One of my biggest challenges comes in making clear the role of maritime history in American history and life, and in world history and life. In a way, I think vessels are so ubiquitous that they’re not even noticed. But for most of recorded history, news and information (and with it, human connections) used ships to travel long distances. If you look, everywhere you turn you will see a maritime impact.

I noticed that again today, when I went visited the many Mark Twain sites in Elmira, NY. Elmira is not far from where I live, but I don’t go there often. I knew there were connections with Mark Twain, but I did not realize how many. As it turns out, Twain’s wife and family lived in Elmira for many years, and Twain (well, Sam Clemens) regularly spent summers there.
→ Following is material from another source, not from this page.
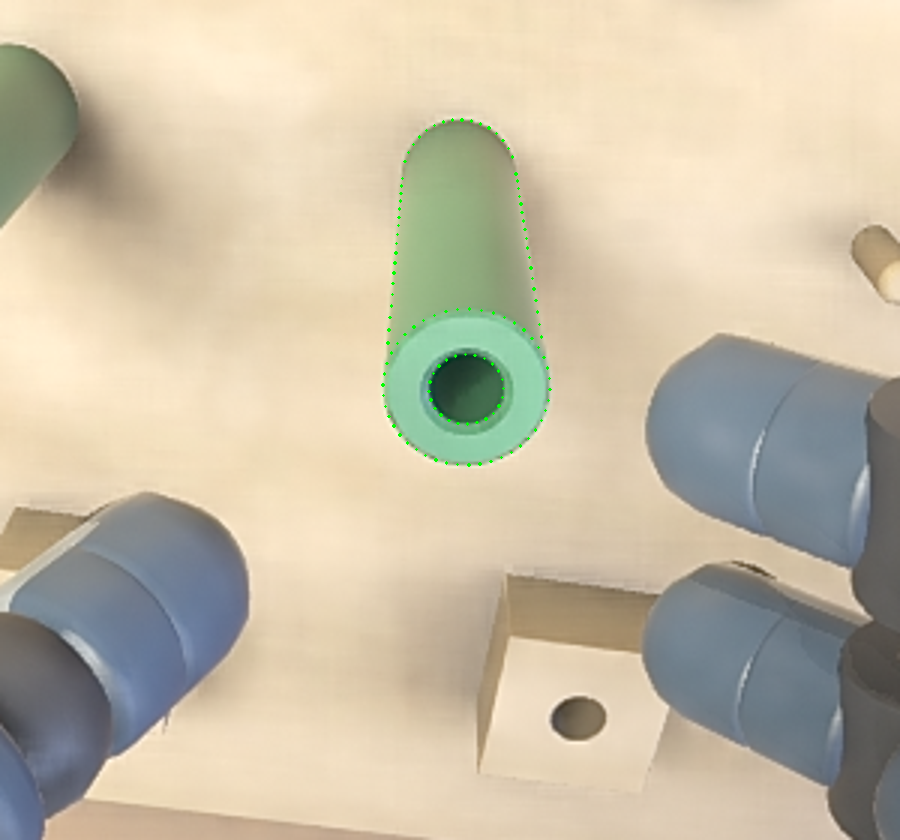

Sam Clemens’ sister-in-law owned an estate about two miles outside of town (and Twain’s father-in-law was the richest man in town and owned the largest house in town), and she built a small rectangular study for Twain in 1874, which he loved and used extensively, writing much of many titles there in the summertime. The study was moved to Elmira College in the 1950s (Twain’s wife attended the college, and the family had many other connections there as well), and is now open for visits in the summertime, and by appointment other times of the year.

Where’s the maritime connection – other than water weaving its way through all of Twain’s work? Sam Clemens met Olivia Langdon through her younger brother, Charles. Many signs told me that Charles and Clemens met on board the steamship Quaker City, in 1867 in the Mediterranean, where they struck up a conversation, and eventually Charles showed Sam a picture of his sister, and Clemens was immediately taken with Charles’ sister. It took some time before they actually met, and then before Olivia accepted Clemens’ marriage proposal, but it all went back to the Quaker City.

Of course, ShipIndex.org has entries on Quaker City – more than 80 of them – and not all are about the ship that Clemens and Langdon sailed together on, but if you want to know more about that ship, I can’t think of a better place to start.

After visiting the sites at Elmira College I stopped at Twain’s gravesite in Woodlawn Cemetery, where he’s buried with his wife’s ashes (she died in Florence, in 1904), those of his children, and his only known grandchild.

In the end, water matters. Whether you’re studying the life of Sam Clemens or the writings of Mark Twain, water had a huge impact on his life. I’d argue it has that impact on the lives of many, many people, and I will keep trying to convince the world of that.